The Binge is Back

Summertime, and the readin’ is easy.

Pat Kinsella

It seems like everyone is binge-watching television these days. It started with the 2013 release of an entire season all at once of the Netflix series House of Cards. Or at least that galvanized a trend. No doubt prior to that, plenty of people like me, who were not quite on the crest of the “It TV” wave, binged on whole seasons of, say, The Wire, Homeland or Downton Abbey to get up to speed for an upcoming live season. I did with all three.

But bingeing on the arts is by no means a new phenomenon. I have been binge-reading ever since I can remember. Melting into a beanbag chair, ignoring sunny days outside, and cranking the rock opera Tommy through big plastic headphones, I read Tolkien’s Lord of the Rings trilogy virtually nonstop. The Hobbit was assigned in 7th grade English class, but it wasn’t enough. These books swept me away, suspending time, at least in my mind, and turbo-charging my imagination. I raced through a thousand more pages, disregarding homework, meals and showers. Well, not really. I was a teenage boy. I had to eat.

Before Tolkien, there was The Hardy Boys and those little red biographies about everybody from Genghis Khan to Clara Barton, and James Herriot’s All Creatures Great and Small series. To me, this sort of immersive reading is deepest when it involves a series of at least three books following the same characters on a journey, quest or some other spellbinding plot.

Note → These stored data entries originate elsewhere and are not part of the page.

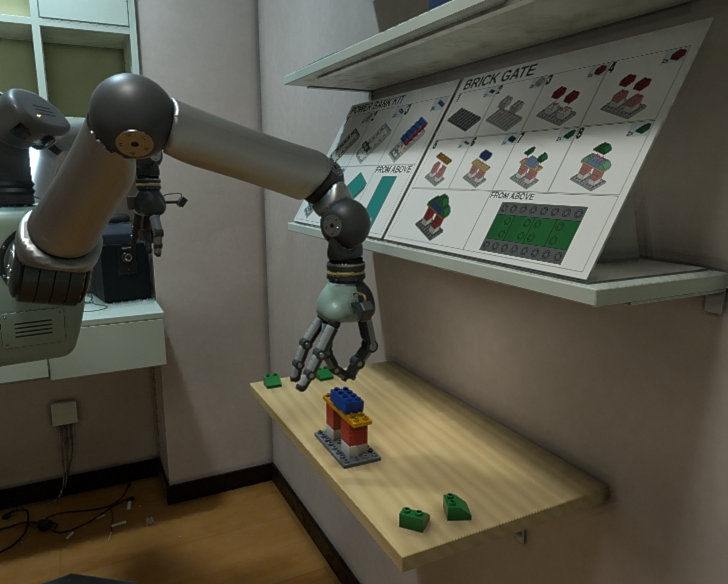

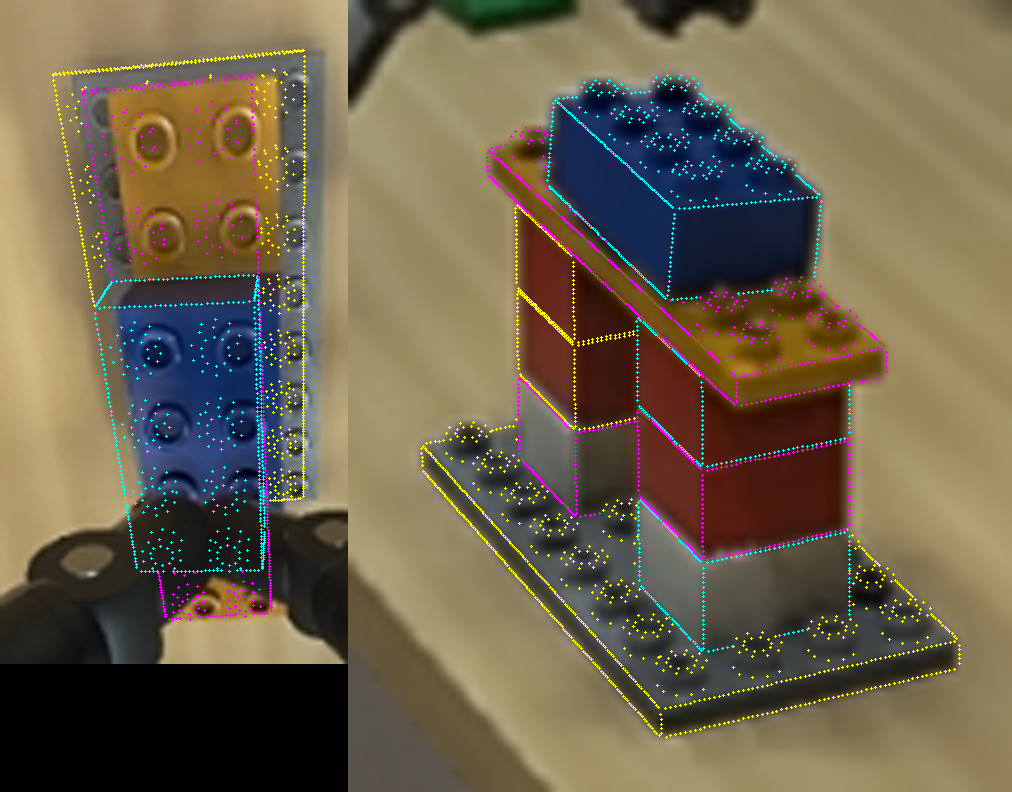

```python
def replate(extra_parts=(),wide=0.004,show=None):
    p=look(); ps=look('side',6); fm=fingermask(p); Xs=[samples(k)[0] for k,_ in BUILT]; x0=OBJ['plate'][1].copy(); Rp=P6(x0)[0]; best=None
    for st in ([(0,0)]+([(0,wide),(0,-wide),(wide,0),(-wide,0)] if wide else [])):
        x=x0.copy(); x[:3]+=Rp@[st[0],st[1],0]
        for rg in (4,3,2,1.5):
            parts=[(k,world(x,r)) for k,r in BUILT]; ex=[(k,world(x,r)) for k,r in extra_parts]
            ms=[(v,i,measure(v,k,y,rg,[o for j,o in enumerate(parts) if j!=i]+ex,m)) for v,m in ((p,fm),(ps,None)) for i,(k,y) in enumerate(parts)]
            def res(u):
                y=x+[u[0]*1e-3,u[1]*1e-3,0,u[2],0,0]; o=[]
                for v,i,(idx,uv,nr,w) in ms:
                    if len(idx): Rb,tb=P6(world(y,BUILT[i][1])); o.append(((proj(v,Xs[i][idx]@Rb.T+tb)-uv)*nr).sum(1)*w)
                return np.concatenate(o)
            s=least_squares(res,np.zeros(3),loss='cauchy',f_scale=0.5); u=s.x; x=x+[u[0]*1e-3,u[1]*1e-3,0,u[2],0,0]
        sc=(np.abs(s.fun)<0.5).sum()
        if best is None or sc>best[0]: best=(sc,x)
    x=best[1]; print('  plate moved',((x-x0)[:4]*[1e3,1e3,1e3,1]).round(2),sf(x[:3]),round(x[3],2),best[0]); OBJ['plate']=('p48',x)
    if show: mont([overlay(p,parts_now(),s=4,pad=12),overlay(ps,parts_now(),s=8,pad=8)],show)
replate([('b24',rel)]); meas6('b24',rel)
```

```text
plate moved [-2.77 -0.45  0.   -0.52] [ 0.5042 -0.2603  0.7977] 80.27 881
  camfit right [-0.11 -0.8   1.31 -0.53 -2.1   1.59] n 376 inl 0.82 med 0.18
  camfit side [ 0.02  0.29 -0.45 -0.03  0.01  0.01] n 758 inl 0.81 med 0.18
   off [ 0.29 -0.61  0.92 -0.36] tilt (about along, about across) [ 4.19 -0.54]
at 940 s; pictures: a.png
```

A high school binge lowered the bar sufficiently to merit the guilt typically associated with bingeing—when responsibilities, no matter how pressing, are ignored for the sake of, ahem, artistic indulgence. I’ll blame it on my buddy Read (pun unavoidable), who roped me in. Before the Robert Altman blockbuster movie M*A*S*H and resulting TV show, there was the book of the same name by Richard Hooker, in which the comedic-duo-in-scrubs Hawkeye Pierce and Trapper John torment Hot Lips Houlihan and Frank Burns, and Radar O’Reilly provides the grease that keeps the 4077th MASH in Korea in gear. Hooker then wrote a racy sequel called M*A*S*H Goes to Maine, following the cast of characters back to the states. This gave birth to a gripping (at least to a 17-year-old boy) series written with a co-author chronicling the gang’s drunken and risqué escapades everywhere from Vegas to Moscow.

By college, I was on to spymaster Robert Ludlum. While Professor Edge droned on about George Eliot’s venerable (I’m sure) Mill on the Floss (or was it Daniel Defoe’s Moll Flanders?), under my desk an open copy of The Matarese Circle had me in its thrall. After graduation (somehow, yes), traveling in Europe and reading number twelve, I hit my Ludlum limit. While lying on a train bunk, chugging through Italy on a moonlit night, the plot line seemed all too familiar. The window was cracked just enough to be tempting. I closed the book, squinted an eye, carefully aligned the book’s spine with the open air, and with a flick of the wrist, The Bourne Identity sailed into the great beyond.

In the early ’90s, I imbibed deeply of Patrick O’Brian’s novels about the Napoleonic Wars-era Royal Navy captain Jack Aubrey and his particular friend, Stephen Maturin, reading 16 books in four months. Called the best historical novels ever written and the most profound on male friendship, the series contains a tangle of nautical and period terminology and real-life characters. I spent the next eight years on a binge of a different sort: writing companion books to O’Brian’s series, a biography of the enigmatic author (who turned out not to be who he claimed), and my book Skeletons on the Zahara, which blossomed from the research.

While Hillary Mantel’s brilliant Wolf Hall and Bring Up the Bodies have me eagerly awaiting the third of the expected trilogy, until recently, I was not sure I had the appetite to binge-read anymore. Oh, sure, I read the Harry Potter novels out loud with my daughters, one of whom finally said, “Dad, you’re too slow,” and devoured the second book in two days, but I was never really hooked. Then while on vacation, I picked up Andrea Camilleri’s Death in Sicily. The hook set, and I read six of these humorous, sly and tantalizing detective novels in a few weeks, which encouraged me to try another series I had heard much about: George R.R. Martin’s epic historical fantasy A Song of Ice and Fire—wherein there be dragons.

Sixteen hundred pages into the mesmerizing five-volume series, toward the end of the second of these hefty tomes, I am blissfully binge-reading once again. And now that I’ve finished the first book, I can binge-watch the first season of the HBO series. All I need is one good heat wave, a cranked AC, and the will to pull myself away from book two for nine hours.

Dean King
Dean King is the author of 10 award-winning works of nonfiction who has trekked, explored, and traipsed the globe in search of crafting a story. A frequent contributor to The New York Times, Garden & Gun, Outside, and more, he lives in Richmond.